After fiddling with my code for the Reverse a String challenge, I solved the problem eventually. But I’m not sure why my first attempt didn’t work (I’m very new to programming).
Here is my first attempt:
function reverseString(str) {
str.split('').reverse().join('');
return str;
}
reverseString("hello");
And here is what worked:
function reverseString(str) {
return str.split('').reverse().join('');
}
reverseString("hello");
I understand why my final solution worked, but I would also like to understand why my first attempt didn’t work. Can anyone explain?
In JavaScript, functions are functional, meaning that they return a value and don’t “mutate” a data type such as a string.
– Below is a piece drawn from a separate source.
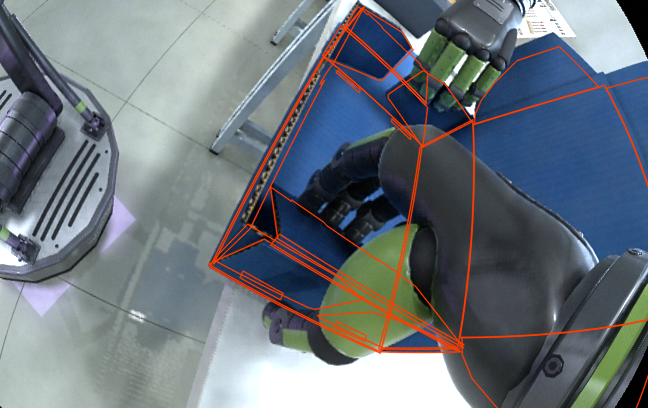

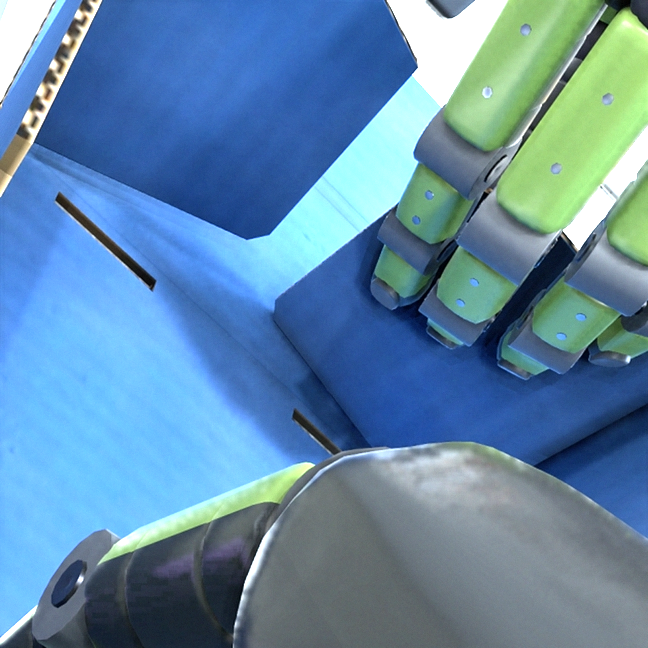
So in the first attempt, the returned string from the result of the split, reverse, and join is actually lost because you didn’t save it.
The “return str” actually returns the original argument string unmodified, because it was never changed to begin with. The split, reverse, and join are all functional, meaning that a new string is returned by each method call.
step through it here https://goo.gl/pnHUf0 … look at the reverseString block on right hand side of window that appears on step 2 look at console.output on right hand side at top on step 3 and look again at reverseString block
uncomment the commented line of code and step through again
Strings are immutable so the functions you called will return a string but have no effect on the original. I believe if you had var a = in front of your function call and then return a; it would have worked.